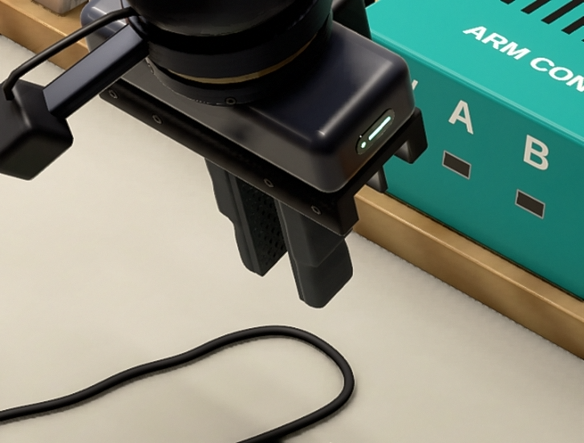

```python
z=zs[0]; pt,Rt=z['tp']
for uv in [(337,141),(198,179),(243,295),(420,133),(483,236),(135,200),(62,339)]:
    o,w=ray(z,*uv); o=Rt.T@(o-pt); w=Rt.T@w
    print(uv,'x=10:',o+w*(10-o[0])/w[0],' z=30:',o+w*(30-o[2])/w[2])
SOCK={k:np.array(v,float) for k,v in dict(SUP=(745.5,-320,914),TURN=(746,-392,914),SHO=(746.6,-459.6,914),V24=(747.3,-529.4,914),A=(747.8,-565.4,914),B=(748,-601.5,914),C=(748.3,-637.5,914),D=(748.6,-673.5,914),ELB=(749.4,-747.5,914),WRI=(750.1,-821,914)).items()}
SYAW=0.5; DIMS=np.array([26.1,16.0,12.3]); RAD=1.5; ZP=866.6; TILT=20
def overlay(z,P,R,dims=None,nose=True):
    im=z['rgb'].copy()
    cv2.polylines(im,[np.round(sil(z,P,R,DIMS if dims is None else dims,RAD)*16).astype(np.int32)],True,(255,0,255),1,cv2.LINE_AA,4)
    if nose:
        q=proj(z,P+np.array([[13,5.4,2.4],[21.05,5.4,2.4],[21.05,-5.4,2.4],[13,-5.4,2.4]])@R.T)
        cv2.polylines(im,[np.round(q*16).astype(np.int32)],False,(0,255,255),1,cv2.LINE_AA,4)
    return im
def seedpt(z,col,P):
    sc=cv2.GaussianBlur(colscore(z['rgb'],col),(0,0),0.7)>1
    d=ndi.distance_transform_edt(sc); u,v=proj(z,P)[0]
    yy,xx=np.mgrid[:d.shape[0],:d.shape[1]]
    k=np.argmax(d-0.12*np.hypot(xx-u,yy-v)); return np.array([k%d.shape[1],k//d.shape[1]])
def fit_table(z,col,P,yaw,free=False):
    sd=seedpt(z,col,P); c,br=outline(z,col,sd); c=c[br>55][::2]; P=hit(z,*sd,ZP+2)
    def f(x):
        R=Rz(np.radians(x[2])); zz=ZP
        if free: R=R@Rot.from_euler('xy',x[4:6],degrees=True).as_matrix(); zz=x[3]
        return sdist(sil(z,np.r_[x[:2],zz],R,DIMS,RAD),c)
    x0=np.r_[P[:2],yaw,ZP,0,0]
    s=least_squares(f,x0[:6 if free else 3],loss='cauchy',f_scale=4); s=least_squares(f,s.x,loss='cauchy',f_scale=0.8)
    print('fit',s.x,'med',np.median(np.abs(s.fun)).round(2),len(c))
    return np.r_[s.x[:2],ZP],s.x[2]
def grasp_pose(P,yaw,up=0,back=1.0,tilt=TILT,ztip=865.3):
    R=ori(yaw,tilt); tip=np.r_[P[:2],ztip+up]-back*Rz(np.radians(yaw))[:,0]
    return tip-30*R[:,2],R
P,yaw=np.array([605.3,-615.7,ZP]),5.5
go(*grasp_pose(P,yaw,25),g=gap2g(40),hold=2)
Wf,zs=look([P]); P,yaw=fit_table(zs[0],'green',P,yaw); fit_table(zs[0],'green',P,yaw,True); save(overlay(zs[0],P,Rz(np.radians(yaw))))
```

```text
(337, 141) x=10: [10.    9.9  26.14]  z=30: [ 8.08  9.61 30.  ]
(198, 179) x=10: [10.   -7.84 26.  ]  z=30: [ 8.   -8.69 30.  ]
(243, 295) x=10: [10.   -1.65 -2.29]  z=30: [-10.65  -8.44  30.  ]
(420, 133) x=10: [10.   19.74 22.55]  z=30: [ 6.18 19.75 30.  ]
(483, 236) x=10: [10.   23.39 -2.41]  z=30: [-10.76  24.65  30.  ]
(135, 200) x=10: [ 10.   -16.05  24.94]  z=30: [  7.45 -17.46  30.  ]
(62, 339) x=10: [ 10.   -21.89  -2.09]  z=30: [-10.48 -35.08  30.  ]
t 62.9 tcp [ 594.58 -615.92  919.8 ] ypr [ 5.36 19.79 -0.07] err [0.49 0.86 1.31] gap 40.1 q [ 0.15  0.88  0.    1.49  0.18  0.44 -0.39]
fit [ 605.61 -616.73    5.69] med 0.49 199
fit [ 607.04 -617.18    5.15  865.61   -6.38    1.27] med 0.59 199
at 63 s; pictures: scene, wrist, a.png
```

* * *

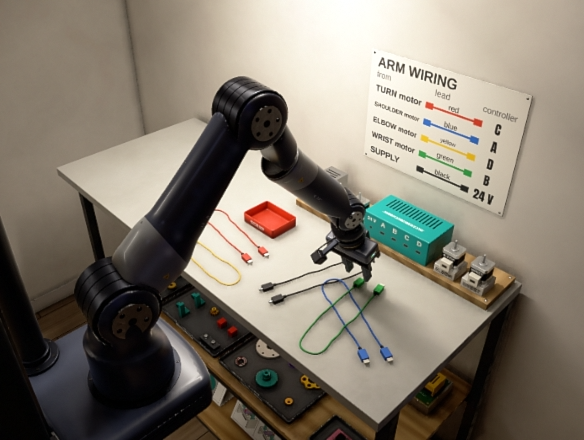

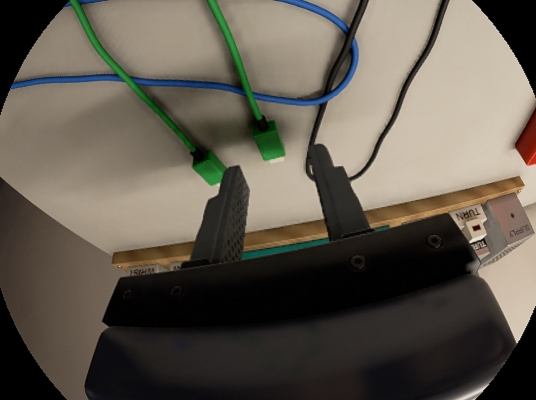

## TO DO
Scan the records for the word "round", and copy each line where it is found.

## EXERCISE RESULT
    cv2.polylines(im,[np.round(sil(z,P,R,DIMS if dims is None else dims,RAD)*16).astype(np.int32)],True,(255,0,255),1,cv2.LINE_AA,4)
        cv2.polylines(im,[np.round(q*16).astype(np.int32)],False,(0,255,255),1,cv2.LINE_AA,4)
    print('fit',s.x,'med',np.median(np.abs(s.fun)).round(2),len(c))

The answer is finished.